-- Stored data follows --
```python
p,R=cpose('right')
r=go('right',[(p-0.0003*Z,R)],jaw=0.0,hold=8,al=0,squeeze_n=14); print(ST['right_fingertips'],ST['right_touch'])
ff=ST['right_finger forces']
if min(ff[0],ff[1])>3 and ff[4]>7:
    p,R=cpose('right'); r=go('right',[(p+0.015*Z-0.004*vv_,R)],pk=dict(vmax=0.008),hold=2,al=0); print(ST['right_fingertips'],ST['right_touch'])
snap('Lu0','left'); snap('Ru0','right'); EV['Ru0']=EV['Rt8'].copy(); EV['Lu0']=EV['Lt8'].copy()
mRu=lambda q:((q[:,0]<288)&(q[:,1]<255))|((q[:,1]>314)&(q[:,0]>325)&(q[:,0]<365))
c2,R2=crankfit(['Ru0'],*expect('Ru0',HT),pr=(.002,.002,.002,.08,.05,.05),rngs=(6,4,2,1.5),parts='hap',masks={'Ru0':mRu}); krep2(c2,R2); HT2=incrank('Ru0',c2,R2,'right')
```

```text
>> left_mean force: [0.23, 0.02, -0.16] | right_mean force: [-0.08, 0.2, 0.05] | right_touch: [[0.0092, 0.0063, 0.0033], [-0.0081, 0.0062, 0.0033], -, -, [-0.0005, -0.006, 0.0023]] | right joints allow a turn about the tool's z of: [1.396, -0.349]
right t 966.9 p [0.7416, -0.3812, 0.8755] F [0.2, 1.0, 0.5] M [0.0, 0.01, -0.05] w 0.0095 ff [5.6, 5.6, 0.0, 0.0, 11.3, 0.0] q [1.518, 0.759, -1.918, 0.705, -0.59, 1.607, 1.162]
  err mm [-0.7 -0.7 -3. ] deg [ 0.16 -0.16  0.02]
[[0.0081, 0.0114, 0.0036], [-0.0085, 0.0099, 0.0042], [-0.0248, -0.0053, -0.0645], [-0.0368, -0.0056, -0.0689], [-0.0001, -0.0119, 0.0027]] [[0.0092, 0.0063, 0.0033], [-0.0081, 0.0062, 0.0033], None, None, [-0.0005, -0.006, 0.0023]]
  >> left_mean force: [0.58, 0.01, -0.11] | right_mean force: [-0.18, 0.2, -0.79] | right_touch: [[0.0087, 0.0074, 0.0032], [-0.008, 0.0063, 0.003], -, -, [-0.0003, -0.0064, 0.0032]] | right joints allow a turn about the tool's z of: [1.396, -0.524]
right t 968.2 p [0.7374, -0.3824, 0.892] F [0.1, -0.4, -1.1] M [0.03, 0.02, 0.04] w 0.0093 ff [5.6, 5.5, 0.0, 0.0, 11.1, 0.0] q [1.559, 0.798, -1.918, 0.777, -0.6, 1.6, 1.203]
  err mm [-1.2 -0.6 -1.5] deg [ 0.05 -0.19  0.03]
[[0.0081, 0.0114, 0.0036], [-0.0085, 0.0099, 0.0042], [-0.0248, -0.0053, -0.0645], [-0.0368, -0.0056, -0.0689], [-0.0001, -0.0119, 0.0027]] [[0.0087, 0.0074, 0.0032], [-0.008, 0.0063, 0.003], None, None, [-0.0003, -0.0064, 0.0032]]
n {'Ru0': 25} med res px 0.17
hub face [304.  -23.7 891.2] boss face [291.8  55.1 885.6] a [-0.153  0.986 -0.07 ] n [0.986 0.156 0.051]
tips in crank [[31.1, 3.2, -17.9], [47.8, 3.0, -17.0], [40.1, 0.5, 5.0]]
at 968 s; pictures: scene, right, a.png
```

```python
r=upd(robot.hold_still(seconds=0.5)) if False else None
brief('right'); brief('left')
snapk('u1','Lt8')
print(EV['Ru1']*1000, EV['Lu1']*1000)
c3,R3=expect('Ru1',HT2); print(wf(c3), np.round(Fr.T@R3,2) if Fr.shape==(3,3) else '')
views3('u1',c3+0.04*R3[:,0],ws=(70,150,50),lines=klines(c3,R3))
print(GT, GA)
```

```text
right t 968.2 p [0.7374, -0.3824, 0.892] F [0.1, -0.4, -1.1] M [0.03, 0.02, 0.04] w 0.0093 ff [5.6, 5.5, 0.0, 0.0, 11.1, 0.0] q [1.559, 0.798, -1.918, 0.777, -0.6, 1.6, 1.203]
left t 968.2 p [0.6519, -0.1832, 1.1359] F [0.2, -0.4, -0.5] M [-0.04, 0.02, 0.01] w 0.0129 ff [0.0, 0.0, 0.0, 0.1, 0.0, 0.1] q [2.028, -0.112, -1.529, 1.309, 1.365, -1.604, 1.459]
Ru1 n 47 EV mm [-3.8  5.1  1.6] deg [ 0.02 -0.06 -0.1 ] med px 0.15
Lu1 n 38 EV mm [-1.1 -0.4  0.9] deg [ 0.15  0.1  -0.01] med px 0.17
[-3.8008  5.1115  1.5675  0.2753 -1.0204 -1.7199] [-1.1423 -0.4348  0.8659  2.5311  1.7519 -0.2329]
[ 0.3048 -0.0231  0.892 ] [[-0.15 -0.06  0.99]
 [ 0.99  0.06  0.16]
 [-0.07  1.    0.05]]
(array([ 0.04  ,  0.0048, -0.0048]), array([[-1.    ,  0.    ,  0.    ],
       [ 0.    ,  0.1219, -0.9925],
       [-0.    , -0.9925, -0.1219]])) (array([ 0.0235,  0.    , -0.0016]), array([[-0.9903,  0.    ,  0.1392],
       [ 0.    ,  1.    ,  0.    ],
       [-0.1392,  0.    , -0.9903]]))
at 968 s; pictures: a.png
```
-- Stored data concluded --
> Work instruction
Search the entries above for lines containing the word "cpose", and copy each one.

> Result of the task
p,R=cpose('right')
    p,R=cpose('right'); r=go('right',[(p+0.015*Z-0.004*vv_,R)],pk=dict(vmax=0.008),hold=2,al=0); print(ST['right_fingertips'],ST['right_touch'])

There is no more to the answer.